Well, many things can do that actually. It all started when he felt a slight discomfort in the small of his back… Which was caused by his two "friends," Blackstar and Patti Thompson, as they jumped up and down on his spine…

After finally getting off Blackstar began, "Hey…! Soul…! Hey Soul wake up!"

Followed by Patti, "Yeah Charlie, you silly sleepyhead! Wake up!"

Once the snow-haired weapon adjusted his eyes he grumbled, "Oh Zombie Jesus, it's you guys… (Groans) THIS BETTER BE IMPORTANT DAMMIT! Did Dr. Stein go on a dissection spree again?"

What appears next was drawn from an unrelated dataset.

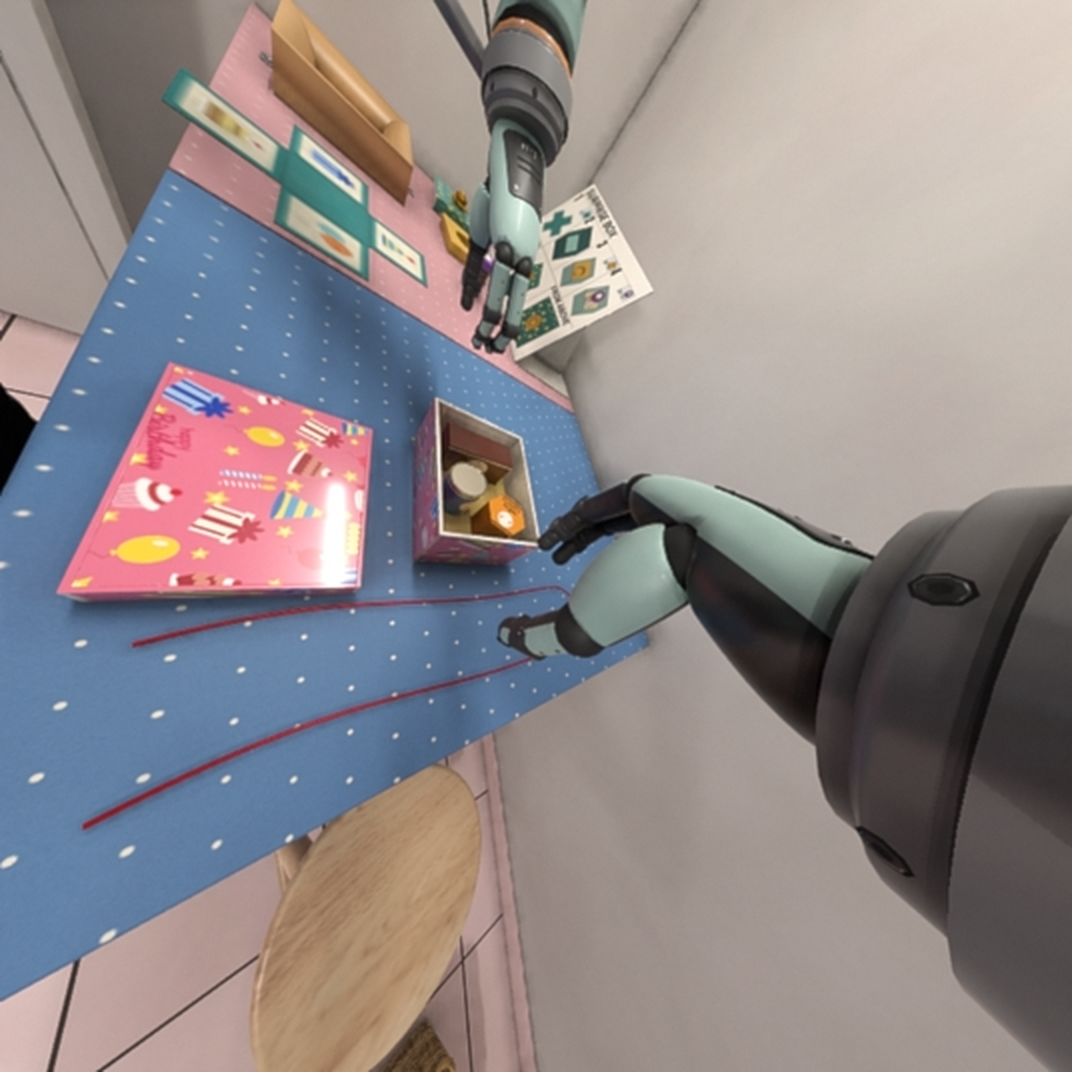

"No Soul," the blue-haired ninja explained, "We found a map to Candy Mountain."

"I don't-"

"CANDY MOUNTAIN SOUL!"

"Yeah Charlie," Patti interjected, "We're goin to Candy Mountain. And we want you to come with us Charlie."

"Who the hell's Charlie?"

Blackstar brushed Soul's question, "Yeah Soul, it'll be an adventure… We're going on an adventure Soul."

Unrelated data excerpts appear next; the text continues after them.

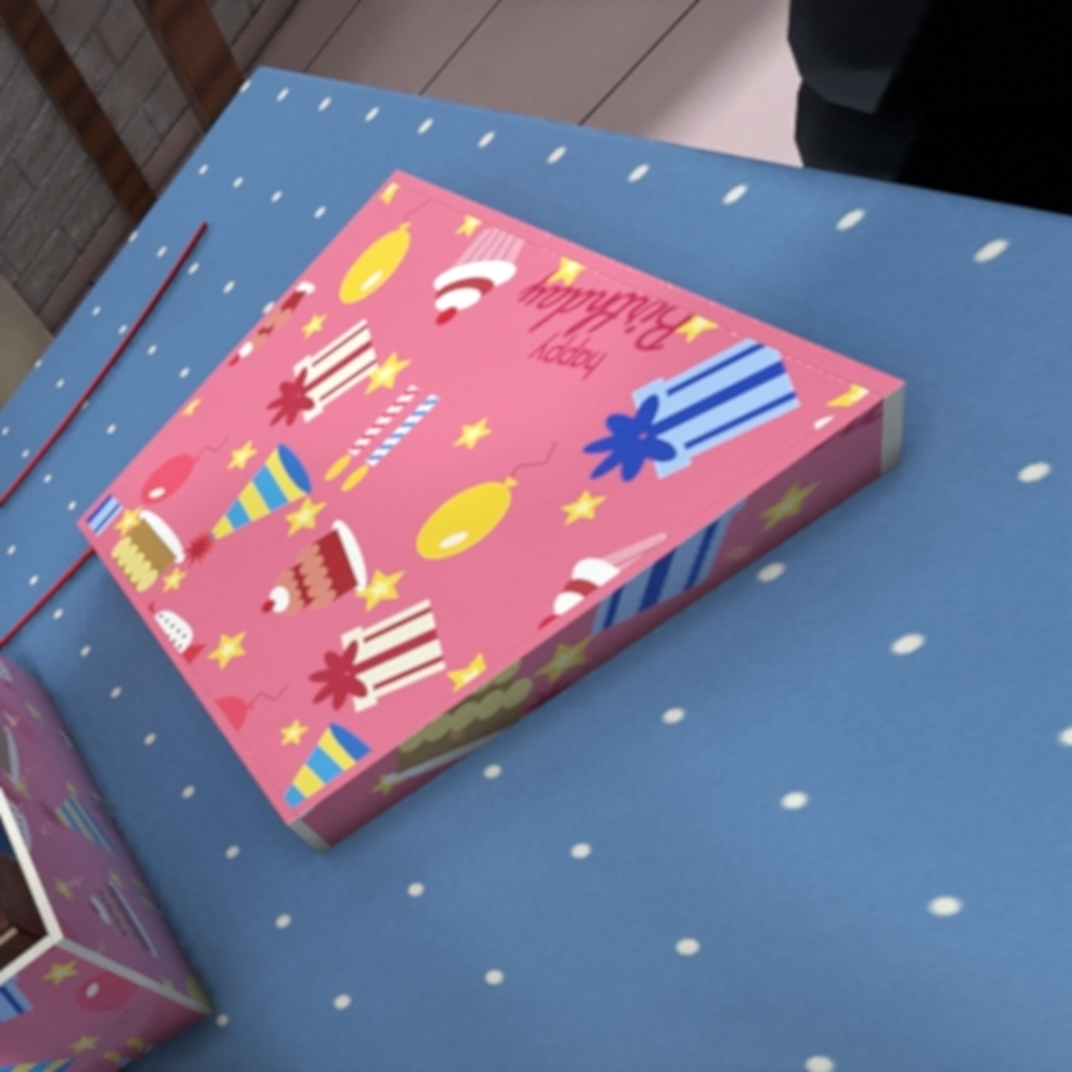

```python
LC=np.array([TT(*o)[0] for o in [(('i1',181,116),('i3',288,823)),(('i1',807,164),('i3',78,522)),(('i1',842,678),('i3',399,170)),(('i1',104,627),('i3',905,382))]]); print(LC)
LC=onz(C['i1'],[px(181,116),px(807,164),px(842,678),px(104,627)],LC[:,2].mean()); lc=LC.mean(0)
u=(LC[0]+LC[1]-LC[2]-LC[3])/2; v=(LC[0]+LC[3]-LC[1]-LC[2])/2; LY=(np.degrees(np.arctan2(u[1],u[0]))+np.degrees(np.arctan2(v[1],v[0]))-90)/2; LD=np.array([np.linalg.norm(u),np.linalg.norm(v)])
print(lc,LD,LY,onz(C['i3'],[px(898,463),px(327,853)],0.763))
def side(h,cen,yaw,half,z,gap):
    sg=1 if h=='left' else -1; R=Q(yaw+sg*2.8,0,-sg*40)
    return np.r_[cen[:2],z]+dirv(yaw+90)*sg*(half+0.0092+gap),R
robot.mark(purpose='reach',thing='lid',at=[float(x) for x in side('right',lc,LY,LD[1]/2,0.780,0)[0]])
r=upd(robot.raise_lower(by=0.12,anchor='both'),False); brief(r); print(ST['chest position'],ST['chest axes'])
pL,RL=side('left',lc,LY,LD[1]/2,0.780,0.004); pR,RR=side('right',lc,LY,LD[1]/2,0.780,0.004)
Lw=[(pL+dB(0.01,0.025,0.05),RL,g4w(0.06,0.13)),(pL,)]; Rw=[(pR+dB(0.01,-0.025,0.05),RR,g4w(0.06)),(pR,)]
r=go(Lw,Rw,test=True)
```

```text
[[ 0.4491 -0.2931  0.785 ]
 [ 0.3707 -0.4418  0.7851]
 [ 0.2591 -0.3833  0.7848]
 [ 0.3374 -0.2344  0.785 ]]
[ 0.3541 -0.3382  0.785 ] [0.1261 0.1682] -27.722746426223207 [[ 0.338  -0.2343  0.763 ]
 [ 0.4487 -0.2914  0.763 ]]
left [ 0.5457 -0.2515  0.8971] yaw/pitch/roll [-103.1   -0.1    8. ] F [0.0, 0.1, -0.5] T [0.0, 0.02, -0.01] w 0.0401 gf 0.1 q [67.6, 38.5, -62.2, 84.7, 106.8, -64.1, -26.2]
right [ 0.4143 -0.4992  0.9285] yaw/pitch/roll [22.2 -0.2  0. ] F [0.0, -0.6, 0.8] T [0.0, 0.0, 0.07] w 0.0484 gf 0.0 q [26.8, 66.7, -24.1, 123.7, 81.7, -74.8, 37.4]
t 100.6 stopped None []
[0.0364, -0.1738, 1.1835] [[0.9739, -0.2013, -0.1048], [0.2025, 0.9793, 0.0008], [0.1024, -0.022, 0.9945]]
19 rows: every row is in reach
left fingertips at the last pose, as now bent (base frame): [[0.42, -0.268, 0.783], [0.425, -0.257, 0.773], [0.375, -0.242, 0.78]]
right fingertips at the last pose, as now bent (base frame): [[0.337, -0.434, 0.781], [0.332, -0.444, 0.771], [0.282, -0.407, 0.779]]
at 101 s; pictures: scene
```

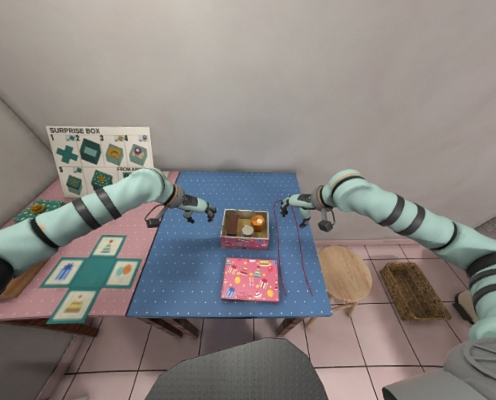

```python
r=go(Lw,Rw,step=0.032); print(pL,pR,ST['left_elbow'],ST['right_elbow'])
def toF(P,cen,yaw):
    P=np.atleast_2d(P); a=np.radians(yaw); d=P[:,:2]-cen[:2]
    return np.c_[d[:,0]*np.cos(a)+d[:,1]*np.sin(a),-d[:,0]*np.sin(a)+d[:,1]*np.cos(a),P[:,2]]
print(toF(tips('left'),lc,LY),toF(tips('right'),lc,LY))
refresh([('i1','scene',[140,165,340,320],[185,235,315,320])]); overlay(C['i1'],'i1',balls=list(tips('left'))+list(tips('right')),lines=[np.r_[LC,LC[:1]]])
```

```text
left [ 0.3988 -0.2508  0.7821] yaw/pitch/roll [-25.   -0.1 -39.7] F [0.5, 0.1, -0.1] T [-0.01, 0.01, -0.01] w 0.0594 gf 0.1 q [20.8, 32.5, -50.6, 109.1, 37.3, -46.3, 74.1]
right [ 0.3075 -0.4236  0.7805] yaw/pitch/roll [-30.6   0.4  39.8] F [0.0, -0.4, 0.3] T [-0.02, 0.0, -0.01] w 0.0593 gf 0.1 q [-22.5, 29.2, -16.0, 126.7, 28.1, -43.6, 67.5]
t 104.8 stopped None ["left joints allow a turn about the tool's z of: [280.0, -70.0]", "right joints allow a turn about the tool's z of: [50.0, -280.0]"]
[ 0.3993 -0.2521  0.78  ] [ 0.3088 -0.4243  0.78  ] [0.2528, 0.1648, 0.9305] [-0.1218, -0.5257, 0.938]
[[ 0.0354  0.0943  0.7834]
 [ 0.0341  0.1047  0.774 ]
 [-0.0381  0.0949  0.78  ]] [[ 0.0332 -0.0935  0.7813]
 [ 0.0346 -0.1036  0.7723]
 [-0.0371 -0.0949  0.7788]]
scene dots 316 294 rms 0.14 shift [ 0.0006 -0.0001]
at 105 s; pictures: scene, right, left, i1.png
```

Soul just gave them a blank stare and said, "Um, yeah Candy Mountain… I'd love to go with you guys, but I'm needed here more to not go with you guys…"

After pointlessly arguing with the Meister and Weapon duo who were aptly named the DWMA's "ADHD in a Crack pipe" team. Soul realized that it was pointless to even talk with them and just went with it.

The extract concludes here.